また、「EVセブン」には、リミテッド・スリップ・デファレンシャル、セブン420カップのビルシュタイン製アジャスタブルダンパー、回生ブレーキ、4ピストンブレーキキャリパーも装備されます。
「現段階では、『EVセブン』をこのままの形で生産する計画はありません。このプロジェクトは、EVパワートレインがお客様の個々の使用ケースに対してどの程度有効なのかを確認するためのテストです。軽量でシンプル、そしてfun-to-driveという、セブンに必要なケータハム車特有の車両特性を実現する方法を学ぶために、このプロジェクトを進めているのです。私たちは、次世代のバッテリー技術が可能にする将来の適切なタイミングで、この車両を市場に投入するつもりです。だからこそ、今がこのコンセプトを試す時なのです」と、レイシュリーは付け加えます。

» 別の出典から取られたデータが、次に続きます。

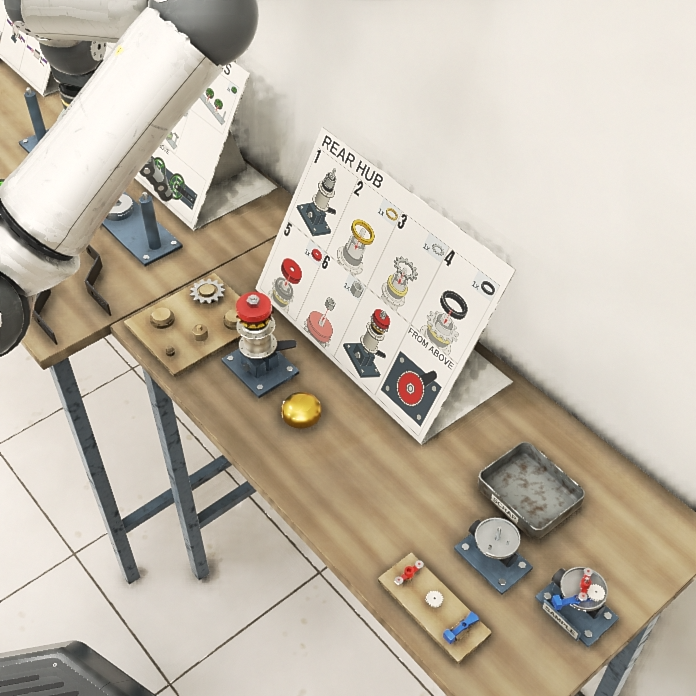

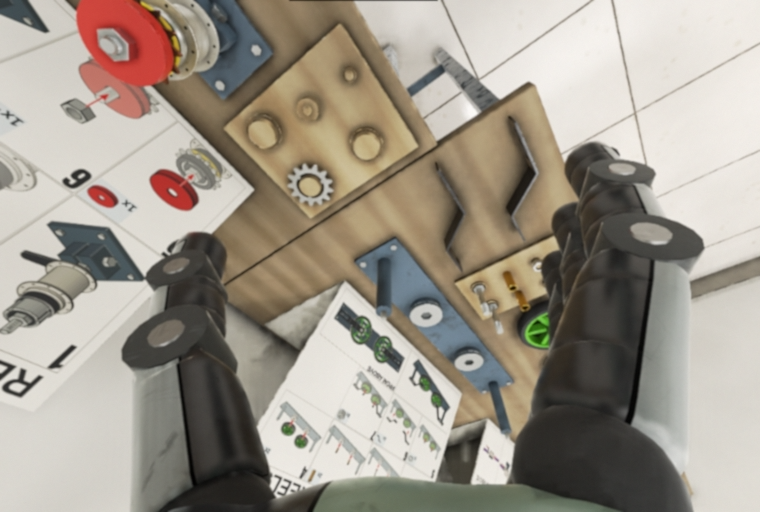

「EVセブン」コンセプトは、今年7月に英国で開催されるグッドウッド・フェスティバル・オブ・スピードで一般公開されますが、同時に今回、予告されている「プロジェクトV」のショーカーも一般公開され、ケータハムのブースで披露される予定です。 「プロジェクトV」は、新しいチーフデザイナーであるアンソニー・ジャナレリがデザインする初のケータハム車。この完全電気自動車は、近未来を見据えた英国のスポーツカーブランドの全く新しいデザインランゲージを提示するものになるのです。